01 Agosto 2016 | 19h36

CARACAS - No dia em que o Conselho Nacional Eleitoral (CNE) divulgaria o resultado final da primeira etapa do recolhimento de assinaturas para o referendo revogatório do mandato do presidente Nicolás Maduro, líderes chavistas declararam o processo "legalmente morto" evocando uma suposta fraude na coleta de assinaturas feitas pela Mesa de Unidade Democrática (MUD). Até o início da noite desta segunda-feira, 1, a presidente do CNE, Tibisay Lucena, não divulgara o resultado final da coleta, que segundo a oposição, superou com larga margem as 200 mil assinaturas necessárias. A previsão era de que ele fosse divulgado às 18h de Brasília. 

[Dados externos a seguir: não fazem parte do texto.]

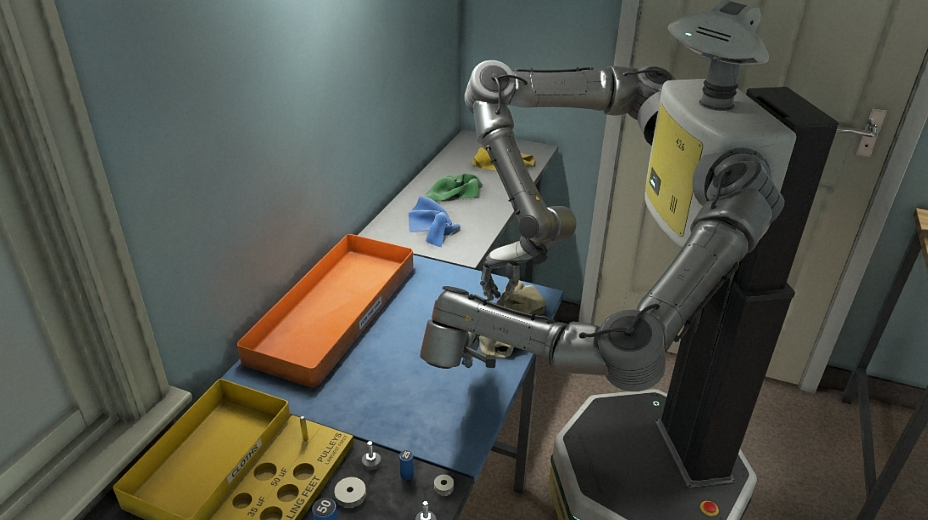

"O referendo está morto legalmente. Nada se constrói sobre uma base fraudulenta", disse o representante do Partido Socialista Unido da Venezuela (PSUV) junto ao CNE, Jorge Rodríguez, na sede do tribunal. "As fraudes em assinaturas, com nome de pessoas mortas, foram confirmadas pelos próprios reitores do CNE."

Além disso, ainda de acordo com Rodríguez, há mais de 8 mil processos em curso na Justiça venezuelana - na qual a grande maioria dos juízes foram indicados pelo governo e raramente tomam decisões contrárias aos interesses chavistas - questionando o processo. 

"Para mim, o referendo está totalmente impugnado e morto nas ruas", acrescentou Rodríguez. "A MUD não conseguiu encher a avenida no protesto da semana passada."

Na semana passada, o chavismo pediu o cancelamento do registro eleitoral da MUD, também com o argumento de fraude. Se realizado ainda neste ano, o referendo pode levar à convocação de novas eleições. A MUD acusa o governo de retardar e, agora, de boicotar o processo para evitar deixar o poder. 

Em meio a uma grave crise econômica provocada pela dilapidação das reservas em moeda forte, controle cambial e expansão do déficit fiscal, Maduro viu sua base de apoio corroer nos últimos três anos  - hoje pouco mais de 20% dos venezuelanos o apoiam. No ano passado, o chavismo sofreu uma ampla derrota nas eleições legislativas. 

A MUD elegeu maioria qualificada no Parlamento, mas o chavismo, via Poder Judiciário - no qual os juízes dificilmente tomam decisões contrárias ao governo - tem bloqueado todas as ações legislativas da oposição.

Em abril, a oposição decidiu impulsionar o processo de referendo revogatório de Maduro - previsto na Constituição e já realizado em 2004 durante o segundo mandato de Hugo Chávez. Mais de 1,8 milhão de assinaturas favoráveis à saída de Maduro foram recolhidas. O chavismo alegou fraude e o CNE - também com reitores apontados pelo governo - invalidou 600 mil delas. 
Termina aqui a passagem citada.